Two and half million people are already experiencing deep food insecurity after two back-to-back rainy seasons failed.
By November, it will have nearly tripled since the same time last year, OCHA warned. “People in the ASAL region are facing a dire situation”, said Stephen Jackson, UN Resident Coordinator for Kenya, as he launched the humanitarian Flash Appeal for the Kenya Drought response.
Speaking from Nairobi Mr. Jackson said people in Wajir, Northern Kenya, had not seen rain for over a year. Acute malnutrition rates are rising rapidly, posing an imminent risk to children and pregnant and lactating women.
Lives ‘upended’
He described how a mother at the El-Nur Clinic supported by the World Food Programme (WFP) and the UN Children’s Fund (UNICEF) “told me she could not feed her children that morning, and does not know if she would be able to put food on the table that evening.
Many of her livestock have already died because of the drought”. And “all of this comes on top of the 2017 drought, COVID and the recent locust infestations”, he noted.
“I met with women, men, and children in Wajir, who all told me how their lives are being upended by the drought.
“It is imperative that we act now, working closely with communities and community-led organizations, to alleviate the suffering that has been caused by back-to-back poor rainy seasons”, Mr. Jackson said, reiterating that “should the October ‘short rains’ now fail – as they are projected to do – Kenya will be facing an even deeper crisis”.
Kenya Flash Appeal
The Kenya Drought Flash Appeal calls for nearly $139.5 million to deliver relief to 1.3 million people whose lives have been hardest hit by the crisis.

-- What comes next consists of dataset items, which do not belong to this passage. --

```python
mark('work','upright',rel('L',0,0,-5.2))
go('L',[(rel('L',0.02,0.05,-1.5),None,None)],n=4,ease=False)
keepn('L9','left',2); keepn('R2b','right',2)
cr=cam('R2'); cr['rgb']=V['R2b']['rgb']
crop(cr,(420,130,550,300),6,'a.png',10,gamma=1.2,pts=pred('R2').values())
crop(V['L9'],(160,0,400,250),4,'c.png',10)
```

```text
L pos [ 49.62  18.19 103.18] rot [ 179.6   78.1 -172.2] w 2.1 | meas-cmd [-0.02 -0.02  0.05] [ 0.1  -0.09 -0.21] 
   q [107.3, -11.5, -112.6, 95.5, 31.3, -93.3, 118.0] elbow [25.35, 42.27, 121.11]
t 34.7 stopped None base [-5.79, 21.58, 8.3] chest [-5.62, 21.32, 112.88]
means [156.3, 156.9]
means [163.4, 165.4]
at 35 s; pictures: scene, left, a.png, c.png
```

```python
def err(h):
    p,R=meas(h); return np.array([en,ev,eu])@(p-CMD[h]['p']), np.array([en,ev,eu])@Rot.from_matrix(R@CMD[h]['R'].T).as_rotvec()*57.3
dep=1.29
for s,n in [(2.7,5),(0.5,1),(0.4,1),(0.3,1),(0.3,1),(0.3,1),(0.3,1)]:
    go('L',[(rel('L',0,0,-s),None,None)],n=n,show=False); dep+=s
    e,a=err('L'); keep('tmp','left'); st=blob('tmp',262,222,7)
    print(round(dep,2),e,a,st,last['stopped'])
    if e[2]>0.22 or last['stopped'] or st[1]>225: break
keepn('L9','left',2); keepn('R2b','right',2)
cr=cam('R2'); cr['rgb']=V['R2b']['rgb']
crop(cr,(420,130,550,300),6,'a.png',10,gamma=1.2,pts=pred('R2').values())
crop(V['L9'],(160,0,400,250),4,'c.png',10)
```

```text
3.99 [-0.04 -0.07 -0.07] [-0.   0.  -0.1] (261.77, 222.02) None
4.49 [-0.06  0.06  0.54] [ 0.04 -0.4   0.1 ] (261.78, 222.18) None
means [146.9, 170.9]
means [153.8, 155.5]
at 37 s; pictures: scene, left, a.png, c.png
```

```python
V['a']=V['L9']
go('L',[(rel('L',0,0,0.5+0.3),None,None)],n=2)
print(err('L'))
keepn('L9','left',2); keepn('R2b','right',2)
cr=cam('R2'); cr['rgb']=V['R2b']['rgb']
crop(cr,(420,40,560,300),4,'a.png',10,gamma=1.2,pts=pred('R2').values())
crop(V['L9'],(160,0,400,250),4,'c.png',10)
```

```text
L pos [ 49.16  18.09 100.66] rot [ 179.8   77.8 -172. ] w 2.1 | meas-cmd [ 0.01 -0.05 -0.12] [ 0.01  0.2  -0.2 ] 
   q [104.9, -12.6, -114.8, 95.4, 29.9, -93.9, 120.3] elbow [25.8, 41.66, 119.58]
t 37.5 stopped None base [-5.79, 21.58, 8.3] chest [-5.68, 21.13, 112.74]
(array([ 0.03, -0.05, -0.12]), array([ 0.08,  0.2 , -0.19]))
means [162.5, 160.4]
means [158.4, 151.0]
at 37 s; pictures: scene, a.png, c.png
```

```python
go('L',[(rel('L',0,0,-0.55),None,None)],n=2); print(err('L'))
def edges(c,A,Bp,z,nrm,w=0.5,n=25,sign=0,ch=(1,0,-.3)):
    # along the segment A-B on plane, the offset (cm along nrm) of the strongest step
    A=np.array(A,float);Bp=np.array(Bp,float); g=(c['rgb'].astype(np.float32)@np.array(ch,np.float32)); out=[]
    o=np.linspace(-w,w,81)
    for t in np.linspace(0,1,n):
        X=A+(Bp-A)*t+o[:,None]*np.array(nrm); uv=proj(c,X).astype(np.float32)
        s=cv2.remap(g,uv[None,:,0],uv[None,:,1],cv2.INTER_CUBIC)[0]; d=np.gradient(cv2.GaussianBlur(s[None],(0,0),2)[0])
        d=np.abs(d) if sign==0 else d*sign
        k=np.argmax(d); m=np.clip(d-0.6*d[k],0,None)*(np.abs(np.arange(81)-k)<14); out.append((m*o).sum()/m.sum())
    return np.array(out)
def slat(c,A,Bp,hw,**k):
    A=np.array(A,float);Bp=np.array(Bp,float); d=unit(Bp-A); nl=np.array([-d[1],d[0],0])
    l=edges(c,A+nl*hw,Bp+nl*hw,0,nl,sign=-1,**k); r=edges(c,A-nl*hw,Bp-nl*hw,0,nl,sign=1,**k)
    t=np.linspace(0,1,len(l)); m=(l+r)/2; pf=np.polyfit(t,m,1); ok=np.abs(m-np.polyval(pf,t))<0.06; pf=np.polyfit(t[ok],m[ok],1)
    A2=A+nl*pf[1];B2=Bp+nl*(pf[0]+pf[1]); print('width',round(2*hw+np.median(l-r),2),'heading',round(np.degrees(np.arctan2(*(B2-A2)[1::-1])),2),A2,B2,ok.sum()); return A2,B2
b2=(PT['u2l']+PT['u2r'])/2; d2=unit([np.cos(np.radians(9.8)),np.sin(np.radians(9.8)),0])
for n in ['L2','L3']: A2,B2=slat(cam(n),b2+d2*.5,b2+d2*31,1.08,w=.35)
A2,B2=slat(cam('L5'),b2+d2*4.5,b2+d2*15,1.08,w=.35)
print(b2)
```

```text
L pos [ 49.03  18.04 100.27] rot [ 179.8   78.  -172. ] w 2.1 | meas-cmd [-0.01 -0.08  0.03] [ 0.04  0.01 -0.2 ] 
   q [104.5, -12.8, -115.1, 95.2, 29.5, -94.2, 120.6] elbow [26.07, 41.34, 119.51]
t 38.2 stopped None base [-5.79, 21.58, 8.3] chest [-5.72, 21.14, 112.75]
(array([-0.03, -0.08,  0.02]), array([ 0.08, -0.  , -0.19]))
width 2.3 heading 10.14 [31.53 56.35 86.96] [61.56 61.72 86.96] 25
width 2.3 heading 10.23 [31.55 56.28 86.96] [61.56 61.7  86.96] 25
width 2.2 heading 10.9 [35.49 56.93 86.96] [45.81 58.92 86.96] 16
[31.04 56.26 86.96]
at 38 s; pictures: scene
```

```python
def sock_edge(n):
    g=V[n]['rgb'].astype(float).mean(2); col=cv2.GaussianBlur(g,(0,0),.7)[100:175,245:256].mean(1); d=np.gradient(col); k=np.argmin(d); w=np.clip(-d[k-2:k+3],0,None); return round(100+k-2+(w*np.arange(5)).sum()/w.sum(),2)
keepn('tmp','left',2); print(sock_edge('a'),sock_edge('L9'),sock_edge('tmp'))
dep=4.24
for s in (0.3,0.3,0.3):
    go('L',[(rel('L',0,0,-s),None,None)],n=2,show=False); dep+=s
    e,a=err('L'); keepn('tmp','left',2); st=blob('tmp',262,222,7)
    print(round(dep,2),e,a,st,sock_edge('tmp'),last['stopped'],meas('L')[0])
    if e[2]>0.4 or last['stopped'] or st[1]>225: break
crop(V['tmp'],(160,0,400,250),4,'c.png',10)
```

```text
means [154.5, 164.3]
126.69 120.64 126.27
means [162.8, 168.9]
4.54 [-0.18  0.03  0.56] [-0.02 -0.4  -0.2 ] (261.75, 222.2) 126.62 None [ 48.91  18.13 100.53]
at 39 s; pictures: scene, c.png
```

An estimated $28.5 million has already been received from donors, including $5 million from the United Nations Central Emergency Response Fund.
The appeal brings together 45 humanitarian partners, including UN agencies, international non-governmental organizations (NGOs), national NGOs and the Kenya Red Cross Society, to complement the Government’s response to the drought crisis in the ASAL region.
Needs growing
Mr. Jackson pointed out that Kenya’s Government has already been responding to the crisis. Ksh 1.7 billion (around $17 million) in public funds has already been allocated and Kenya has announced a further Ksh two billion ($20 million).
Since January the UN and international partners have already been reaching almost half a million people to protect their lives and their livelihoods, he said, “But it is not enough”.
Kenya urgently needs approximately $60 million for food and job security, $40 million for nutrition, $20 million for Water, Sanitation and Hygiene (WASH), some $10 million for health investments, and $7 million for education and other related sectors, the UN Resident Coordinator for Kenya said.
“We aim to deliver a full package of support in counties that will face the deepest and most severe needs in the months to come”.
‘Time to act is now’
Welcoming how the UN system in Kenya had already come together to “respond as one”, Mr. Jackson insisted on the urgency of the situation: “The time to act is now”. International support will save lives and livelihoods, he said.
The “severe impact of the global climate emergency is being felt across the Horn of Africa” he noted.
Referring to the recent Inter-Governmental Panel on Climate Change report he pointed out that “once sporadic droughts in Africa are becoming much more frequent, more severe and more long-lasting”.
Neither Kenya nor the African continent were major culprits in creating the climate emergency, he said, yet they are amongst those most heavily impacted by it. “We must do everything we can, immediately, to protect the lives of those already impacted by this deep and cruel drought”.